A good time was had by all at the 17th Annual Seattle Hempfest. Once again I’m just amazed that at a two-day festival with four stages and hundreds of vendors, attended by hundreds of thousands of people, I saw no disturbances, aggressiveness, violence, or arrests. I overheard two folks who must’ve been attending for the first time complain about the lack of a beer garden. Hello? That’s the point. We show how ludicrous are the claims of “reefer” as a social danger. By our very existence, we refute their number one talking point.
This week’s Stash is going to be a lot of me unpacking audio and video and photos from the Hempfest. These next couple of weeks of podcasts will be shorter than usual and not as packed full of interviews, as I am also going to be driving to Denver for next week’s Democratic Convention and won’t be able to access my studio equipment. (I’m experimenting with a laptop, a headset mic, a cigarette-lighter adapter, and a Verizon broadband modem card. Maybe you’ll hear me literally podcasting from the road. That’s so 21st century, dog.)
Big thanks and howdies to the Stash fans who took the time to seek out the Oregon NORML Multimedia Booth at the South Entrance and say, “hey , I listen to the Stash”. You don’t know how much that means to me. Podcasting is weird; I’m old bar-band club musician. I’m used to immediate feedback. So to record news and interviews day after day, not knowing who’s listening, well, it’s just weird.

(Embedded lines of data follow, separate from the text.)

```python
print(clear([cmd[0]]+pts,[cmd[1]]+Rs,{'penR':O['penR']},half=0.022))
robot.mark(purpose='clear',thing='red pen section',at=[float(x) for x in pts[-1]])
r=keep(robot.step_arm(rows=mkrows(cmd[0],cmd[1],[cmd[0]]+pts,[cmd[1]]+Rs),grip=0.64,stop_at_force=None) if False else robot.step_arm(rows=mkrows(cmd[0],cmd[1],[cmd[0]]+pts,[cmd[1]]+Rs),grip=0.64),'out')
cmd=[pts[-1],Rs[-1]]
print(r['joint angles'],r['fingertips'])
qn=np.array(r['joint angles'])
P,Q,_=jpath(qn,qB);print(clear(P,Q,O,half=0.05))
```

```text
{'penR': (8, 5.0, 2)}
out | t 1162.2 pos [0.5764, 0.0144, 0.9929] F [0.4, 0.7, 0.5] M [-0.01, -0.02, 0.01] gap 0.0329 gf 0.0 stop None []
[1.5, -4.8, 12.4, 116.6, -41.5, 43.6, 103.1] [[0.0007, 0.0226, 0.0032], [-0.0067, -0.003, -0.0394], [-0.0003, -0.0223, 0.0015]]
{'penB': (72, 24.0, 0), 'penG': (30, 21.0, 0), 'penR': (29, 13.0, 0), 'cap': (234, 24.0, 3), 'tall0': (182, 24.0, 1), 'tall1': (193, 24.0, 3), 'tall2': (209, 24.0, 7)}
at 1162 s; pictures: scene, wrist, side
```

You Stashers were very cool and very complimentary… and very young! Not really, I’m just getting old..er. There’s a little grey on the temples, but still a whole lotta green left in the bowl!
I got to speak on all three stages this year – Main (Parker) Stage, McWilliams Stage, Seeley Stage, and I moderated a panel on Marijuana in the Media (which I’ll post once I clean up the audio.) The panel was fun because I got to question Dominic Holden and Mason Tvert, both of whom I’ve met before and interviewed on the Stash, as well as David Holt from the Reason Foundation, whom I’d never met. Most of all, I finally got to meet, face-to-face, with Steve Bloom from CelebStoner.com.
This year I focused my talks on the stories of drug war carnage that I report here at the Stash, particularly that story of Rachel Hoffman. I looked out from those stages and saw so many Rachels in that crowd. Good young people, celebrating freedom of speech and expression, enjoying live music and smoking some weed, not harming anyone and, through their environmental awareness, are probably helping everyone. As they picked up our flyers on Marijuana Facts (with Constitutional Rights on the reverse) and watched our presentations of “Busted”, I hoped that Hempfest reached people and will lead to this young generation being the ones to stand on the shoulders of the giants before them and finally overturn this ridiculous prohibition on marijuana.